A 22-year-old Ketchikan man remains missing on Deer Mountain as the search stretched into a third day.
Ketchikan Volunteer Rescue Squad crews headed back up the mountain Friday morning to continue searching an area that they believe Justin Nathan was headed toward. On Wednesday evening, search crews found tracks in the snow pointing them in that direction.
Jerry Kiffer of KVRS says low ceilings today (Friday) meant that crews assigned to search upper elevations had to hike up, rather than fly. That delayed the start of that portion of the search. Crews assigned to the lower elevation portions were able to start searching by 8:30 a.m.
Kiffer says KVRS is switching out search teams where possible, to reduce fatigue among the volunteers.
“It’s very difficult ground to be searching and some of these volunteers are on the third day, so we’re certainly feeling the effects of that.”
Kiffer says the search remains a rescue operation, rather than a recovery. Although, he says, conditions have not been ideal.
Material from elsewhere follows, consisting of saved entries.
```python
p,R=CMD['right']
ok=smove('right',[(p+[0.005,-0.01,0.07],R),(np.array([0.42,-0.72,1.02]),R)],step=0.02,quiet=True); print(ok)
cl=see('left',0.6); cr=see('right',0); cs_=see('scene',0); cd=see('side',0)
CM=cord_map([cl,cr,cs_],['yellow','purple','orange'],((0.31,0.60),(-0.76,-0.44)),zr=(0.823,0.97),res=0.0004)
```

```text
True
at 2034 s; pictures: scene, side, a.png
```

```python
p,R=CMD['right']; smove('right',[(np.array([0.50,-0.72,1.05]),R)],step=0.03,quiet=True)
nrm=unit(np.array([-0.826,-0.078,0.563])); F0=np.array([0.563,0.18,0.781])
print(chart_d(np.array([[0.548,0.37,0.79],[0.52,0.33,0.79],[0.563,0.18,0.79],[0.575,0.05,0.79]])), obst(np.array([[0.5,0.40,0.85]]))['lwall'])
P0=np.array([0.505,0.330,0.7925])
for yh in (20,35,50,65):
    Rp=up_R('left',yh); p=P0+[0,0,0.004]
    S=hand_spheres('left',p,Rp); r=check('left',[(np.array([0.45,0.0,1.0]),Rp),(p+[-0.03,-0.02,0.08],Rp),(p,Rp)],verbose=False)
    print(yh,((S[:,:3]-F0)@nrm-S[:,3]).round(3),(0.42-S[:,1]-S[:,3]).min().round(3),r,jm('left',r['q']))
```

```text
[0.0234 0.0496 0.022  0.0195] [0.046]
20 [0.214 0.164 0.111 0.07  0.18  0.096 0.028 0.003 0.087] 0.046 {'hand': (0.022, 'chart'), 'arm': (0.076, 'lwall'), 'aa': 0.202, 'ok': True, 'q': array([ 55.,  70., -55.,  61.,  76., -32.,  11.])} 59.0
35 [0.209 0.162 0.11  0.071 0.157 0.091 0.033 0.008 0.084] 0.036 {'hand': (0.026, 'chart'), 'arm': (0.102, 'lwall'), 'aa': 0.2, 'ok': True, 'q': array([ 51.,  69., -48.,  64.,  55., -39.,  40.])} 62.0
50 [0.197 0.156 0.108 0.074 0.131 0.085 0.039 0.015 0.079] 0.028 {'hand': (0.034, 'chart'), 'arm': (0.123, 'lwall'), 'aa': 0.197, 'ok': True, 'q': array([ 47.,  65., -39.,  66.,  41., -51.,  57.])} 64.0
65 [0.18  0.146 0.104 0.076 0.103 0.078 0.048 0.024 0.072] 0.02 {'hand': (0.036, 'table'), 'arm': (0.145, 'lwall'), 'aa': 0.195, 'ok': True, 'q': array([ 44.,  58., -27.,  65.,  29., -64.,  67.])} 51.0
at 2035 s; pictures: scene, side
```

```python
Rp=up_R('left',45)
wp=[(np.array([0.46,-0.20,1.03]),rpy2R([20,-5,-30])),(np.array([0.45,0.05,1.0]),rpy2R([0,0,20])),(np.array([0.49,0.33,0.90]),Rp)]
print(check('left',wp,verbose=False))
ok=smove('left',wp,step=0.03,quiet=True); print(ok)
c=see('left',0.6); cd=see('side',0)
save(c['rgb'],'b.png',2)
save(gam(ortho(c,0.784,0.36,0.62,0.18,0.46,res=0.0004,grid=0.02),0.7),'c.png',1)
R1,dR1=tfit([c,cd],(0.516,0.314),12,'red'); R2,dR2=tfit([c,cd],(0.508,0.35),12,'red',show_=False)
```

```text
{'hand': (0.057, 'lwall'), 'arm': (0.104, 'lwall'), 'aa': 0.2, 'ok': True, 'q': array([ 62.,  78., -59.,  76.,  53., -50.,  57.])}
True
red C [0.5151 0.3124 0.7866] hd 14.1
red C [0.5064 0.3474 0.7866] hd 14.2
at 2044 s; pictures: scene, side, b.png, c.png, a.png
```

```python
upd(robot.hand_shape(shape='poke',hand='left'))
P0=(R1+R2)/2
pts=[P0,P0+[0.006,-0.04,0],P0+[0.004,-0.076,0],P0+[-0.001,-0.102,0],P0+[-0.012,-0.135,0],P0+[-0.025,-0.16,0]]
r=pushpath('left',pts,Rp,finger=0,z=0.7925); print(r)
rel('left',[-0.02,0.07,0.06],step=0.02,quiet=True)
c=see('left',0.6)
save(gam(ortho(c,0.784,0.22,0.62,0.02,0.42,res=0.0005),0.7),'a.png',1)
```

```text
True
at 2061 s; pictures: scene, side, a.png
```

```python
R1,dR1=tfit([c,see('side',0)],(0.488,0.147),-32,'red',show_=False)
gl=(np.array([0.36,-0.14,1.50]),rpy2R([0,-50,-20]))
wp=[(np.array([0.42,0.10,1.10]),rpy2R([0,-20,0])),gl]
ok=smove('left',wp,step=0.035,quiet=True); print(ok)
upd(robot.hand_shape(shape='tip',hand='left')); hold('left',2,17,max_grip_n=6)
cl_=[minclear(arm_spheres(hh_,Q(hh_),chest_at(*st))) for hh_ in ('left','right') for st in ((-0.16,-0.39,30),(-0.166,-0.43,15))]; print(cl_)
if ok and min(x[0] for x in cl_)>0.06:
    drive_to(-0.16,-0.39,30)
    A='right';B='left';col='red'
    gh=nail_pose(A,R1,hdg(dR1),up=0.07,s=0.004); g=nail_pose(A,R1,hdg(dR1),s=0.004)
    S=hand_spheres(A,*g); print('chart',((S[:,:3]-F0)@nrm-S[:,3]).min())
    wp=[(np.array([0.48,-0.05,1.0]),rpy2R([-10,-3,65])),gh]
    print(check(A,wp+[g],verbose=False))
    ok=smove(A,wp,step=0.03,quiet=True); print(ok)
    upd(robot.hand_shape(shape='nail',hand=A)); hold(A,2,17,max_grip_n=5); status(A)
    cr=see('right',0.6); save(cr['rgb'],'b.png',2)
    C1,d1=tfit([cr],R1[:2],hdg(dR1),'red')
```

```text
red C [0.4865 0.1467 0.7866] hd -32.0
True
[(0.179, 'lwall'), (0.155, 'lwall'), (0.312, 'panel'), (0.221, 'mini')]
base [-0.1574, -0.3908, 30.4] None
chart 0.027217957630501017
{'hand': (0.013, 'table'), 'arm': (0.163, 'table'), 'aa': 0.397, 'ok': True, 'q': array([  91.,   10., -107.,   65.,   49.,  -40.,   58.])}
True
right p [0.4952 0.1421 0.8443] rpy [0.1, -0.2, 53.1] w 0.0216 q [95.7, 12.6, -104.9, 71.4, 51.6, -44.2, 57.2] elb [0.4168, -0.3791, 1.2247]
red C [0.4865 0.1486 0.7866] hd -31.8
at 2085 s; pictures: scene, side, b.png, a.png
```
“Hypothermia at some point is going to be a factor, because we haven’t had any dry weather. It’s been fairly poor conditions. When they actually left on the initial hike, it was poor conditions then. So, he’s been outside now for well over three days.”
The man hiked up to the top of the mountain with a friend on Wednesday. They made it to the summit, and then started back down. Kiffer says that at about the second overlook, the man wasn’t able to continue. So, his friend handed over some extra clothing and left to get help, with the understanding that the man would stay at the overlook.
Kiffer says that KVRS volunteers have received lots of support from the community during the search. Some people dropped off coffee and other supplies; others provided words of encouragement.
“Some of them have been at it for three days. They’re tired, they’re wet and they’re cold all the time. It’s a big boost for them to see people come up to support what they’re doing.”
Thursday’s search teams were called back at around 3:30 p.m. Kiffer says he hopes to keep searchers on the mountain a little longer today (Friday), because they’re looking in an area that’s a little easier to navigate.